Ideas and Impressions: ‘We are all at home wondering what’s next’

By Jason Moscovitz

Where to begin? I remember Pierre Trudeau once asking in a difficult constitutional time, “Is this the beginning of the end or the end of the beginning?” Maybe the end of the beginning fits where we are with COVID-19. Maybe.

From the moment Prime Minister Justin Trudeau and U.S. President Donald Trump began to take drastic measures, it was clear they both arrived late at realizing the rampaging virus was about to hit us, too – like so many other countries where the numbers around the world total in the hundreds of thousands. The only constant, here and elsewhere, is that each day has been worse than the day before.

While it is pointless now to say leadership fell short, history will remember that Trump insisted COVID-19 was a hoax, then he declared it a national emergency, then a war, before going back to minimizing it again. I can’t wait for the book to be written that will explain what information led Trump to be briefly truthful. I can speculate it was the scientific projection of so many Americans dying.
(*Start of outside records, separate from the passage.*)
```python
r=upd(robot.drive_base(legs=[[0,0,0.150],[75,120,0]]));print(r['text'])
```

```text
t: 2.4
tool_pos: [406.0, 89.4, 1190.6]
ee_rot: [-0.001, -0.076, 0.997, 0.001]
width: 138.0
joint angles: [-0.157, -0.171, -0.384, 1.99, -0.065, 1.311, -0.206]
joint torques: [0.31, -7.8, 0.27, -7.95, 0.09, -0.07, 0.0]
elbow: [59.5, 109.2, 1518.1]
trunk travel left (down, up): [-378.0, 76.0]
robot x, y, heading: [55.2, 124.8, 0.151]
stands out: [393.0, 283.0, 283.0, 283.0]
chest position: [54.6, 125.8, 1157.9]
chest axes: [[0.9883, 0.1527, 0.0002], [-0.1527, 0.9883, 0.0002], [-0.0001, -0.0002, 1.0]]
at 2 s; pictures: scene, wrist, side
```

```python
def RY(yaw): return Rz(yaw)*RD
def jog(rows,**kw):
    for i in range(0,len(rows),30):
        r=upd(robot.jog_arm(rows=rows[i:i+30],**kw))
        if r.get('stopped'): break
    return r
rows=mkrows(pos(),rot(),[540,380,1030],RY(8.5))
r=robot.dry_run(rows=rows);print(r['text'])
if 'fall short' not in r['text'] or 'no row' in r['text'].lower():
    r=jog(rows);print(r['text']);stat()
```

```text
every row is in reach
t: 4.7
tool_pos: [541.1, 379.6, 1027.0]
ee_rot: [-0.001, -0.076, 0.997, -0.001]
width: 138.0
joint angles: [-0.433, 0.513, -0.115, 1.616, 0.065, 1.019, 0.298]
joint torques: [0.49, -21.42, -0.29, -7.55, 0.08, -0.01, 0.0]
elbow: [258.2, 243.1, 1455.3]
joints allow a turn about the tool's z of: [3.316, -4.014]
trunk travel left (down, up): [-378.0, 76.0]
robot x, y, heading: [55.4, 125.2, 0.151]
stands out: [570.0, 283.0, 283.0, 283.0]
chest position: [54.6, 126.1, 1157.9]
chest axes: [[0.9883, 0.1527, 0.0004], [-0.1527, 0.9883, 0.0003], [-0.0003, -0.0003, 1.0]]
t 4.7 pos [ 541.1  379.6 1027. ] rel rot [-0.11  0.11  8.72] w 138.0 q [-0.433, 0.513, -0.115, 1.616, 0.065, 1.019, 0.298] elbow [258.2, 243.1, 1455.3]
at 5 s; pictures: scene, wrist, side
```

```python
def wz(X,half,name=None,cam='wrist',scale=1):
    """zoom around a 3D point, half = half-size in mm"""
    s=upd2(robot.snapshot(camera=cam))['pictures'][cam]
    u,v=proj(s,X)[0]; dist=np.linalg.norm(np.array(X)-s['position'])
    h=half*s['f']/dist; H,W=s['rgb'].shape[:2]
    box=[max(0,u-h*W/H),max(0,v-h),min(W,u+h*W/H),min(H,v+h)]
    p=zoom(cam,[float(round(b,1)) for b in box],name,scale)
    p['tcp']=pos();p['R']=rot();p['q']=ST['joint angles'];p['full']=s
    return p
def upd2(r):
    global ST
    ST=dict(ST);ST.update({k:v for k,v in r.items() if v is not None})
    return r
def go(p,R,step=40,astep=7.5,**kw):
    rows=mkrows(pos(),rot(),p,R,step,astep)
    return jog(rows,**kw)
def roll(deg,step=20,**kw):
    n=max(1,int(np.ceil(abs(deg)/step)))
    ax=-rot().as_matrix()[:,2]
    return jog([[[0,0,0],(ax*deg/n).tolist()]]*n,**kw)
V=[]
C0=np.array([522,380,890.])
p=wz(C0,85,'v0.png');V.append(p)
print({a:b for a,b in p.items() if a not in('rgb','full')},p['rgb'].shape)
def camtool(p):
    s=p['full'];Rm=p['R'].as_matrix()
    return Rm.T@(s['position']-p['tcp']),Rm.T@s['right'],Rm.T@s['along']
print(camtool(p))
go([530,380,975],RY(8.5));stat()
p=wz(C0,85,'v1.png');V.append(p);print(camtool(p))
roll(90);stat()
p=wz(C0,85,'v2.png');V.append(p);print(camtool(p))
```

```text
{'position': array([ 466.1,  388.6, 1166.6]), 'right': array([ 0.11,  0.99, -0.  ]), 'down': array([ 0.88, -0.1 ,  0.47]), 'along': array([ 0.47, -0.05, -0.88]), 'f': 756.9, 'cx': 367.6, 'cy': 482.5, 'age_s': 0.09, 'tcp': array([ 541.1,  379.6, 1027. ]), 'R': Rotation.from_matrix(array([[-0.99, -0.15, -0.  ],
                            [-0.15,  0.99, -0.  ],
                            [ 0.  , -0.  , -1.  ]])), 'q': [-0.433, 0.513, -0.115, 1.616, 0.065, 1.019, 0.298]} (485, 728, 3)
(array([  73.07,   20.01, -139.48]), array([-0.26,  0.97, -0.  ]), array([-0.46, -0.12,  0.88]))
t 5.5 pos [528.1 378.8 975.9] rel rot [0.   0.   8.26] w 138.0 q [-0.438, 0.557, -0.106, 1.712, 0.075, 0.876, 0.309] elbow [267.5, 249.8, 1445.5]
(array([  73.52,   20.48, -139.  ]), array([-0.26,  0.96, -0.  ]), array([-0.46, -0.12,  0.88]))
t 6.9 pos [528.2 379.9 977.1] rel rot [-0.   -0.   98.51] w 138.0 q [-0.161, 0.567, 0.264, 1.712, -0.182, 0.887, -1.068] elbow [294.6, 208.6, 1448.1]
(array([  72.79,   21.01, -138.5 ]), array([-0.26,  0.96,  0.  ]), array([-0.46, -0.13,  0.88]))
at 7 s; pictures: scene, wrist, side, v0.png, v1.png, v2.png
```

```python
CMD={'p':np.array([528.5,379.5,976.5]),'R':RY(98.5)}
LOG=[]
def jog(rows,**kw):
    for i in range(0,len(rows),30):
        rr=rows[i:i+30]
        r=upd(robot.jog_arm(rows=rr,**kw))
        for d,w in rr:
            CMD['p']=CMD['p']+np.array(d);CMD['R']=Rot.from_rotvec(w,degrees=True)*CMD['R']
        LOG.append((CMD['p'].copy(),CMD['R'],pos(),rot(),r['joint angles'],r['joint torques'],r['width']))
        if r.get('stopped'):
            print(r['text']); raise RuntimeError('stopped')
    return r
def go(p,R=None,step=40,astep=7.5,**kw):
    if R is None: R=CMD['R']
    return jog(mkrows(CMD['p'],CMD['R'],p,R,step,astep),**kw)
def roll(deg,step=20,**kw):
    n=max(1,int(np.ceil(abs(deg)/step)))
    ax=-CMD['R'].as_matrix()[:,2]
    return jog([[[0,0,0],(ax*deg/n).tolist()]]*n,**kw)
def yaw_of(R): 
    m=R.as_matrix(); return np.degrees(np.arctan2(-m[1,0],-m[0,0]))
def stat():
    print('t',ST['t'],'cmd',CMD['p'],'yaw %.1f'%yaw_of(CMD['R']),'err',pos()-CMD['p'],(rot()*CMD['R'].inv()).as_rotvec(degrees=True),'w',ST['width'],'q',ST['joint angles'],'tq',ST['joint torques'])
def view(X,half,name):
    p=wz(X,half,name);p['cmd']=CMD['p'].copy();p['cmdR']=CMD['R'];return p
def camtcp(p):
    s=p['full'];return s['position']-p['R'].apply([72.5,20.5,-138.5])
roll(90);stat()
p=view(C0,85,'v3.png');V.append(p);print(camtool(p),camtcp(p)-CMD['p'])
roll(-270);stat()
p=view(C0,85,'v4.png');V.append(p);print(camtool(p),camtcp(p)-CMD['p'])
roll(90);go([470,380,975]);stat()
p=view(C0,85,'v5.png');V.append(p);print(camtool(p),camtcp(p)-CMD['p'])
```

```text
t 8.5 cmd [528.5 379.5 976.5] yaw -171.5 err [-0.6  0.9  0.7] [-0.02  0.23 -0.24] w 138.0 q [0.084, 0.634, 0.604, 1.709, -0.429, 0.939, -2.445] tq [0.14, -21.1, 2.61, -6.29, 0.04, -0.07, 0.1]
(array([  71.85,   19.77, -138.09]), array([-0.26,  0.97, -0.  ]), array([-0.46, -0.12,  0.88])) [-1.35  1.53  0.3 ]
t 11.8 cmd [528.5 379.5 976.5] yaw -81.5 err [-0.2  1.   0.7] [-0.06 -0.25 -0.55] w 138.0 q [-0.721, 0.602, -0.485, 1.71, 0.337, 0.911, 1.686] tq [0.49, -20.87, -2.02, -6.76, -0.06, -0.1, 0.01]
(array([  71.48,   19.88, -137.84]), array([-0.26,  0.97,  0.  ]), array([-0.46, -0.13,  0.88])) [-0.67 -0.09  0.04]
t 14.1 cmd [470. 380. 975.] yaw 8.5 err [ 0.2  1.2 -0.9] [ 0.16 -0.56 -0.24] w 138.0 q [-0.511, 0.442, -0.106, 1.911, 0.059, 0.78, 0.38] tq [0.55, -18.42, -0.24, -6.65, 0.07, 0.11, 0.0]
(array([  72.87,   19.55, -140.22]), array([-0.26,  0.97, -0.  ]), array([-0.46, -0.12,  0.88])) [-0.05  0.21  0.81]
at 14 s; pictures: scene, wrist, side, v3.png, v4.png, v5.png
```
To grind our society to a halt in an attempt to better control the time period for people to get sick is so huge it aptly demonstrates the enormity of this. And that’s in a Canadian healthcare system whose emergency rooms were already overwhelmed with victims suffering from a normal flu, let alone the plague of COVID-19.

“Social-distancing” is a term I cannot recall ever hearing before – and certainly not in this context. The definition of a pandemic: First China, South Korea and Japan, then Israel, Iran, Italy, Spain, France and Great Britain, then it was us, and virtually the whole world.

The impact of closing down cities for an undetermined amount of time is hard to minimize. Only a war-measures-like-act could close so many businesses and stop so many people from working. No jobs, no money, no spending. The economy dies and our way of life dies with it.

In recessionary times, governments often say the economy needs to be primed. In these times of COVID-19, the economy needed to be primed, goosed and kick-started. The only way that could be done is to provide the unemployed and their families the cash they need to eat, stay alive and have enough left to buy what they need. Their spending keeps the economy moving.

The Trudeau government’s deficit of $18 billion in a stagnating economy was a problem before COVID-19 became a bigger problem. We are now clearly on problem number two. The deficit be damned – even if the cost of keeping the economy going could possibly triple or quadruple the deficit.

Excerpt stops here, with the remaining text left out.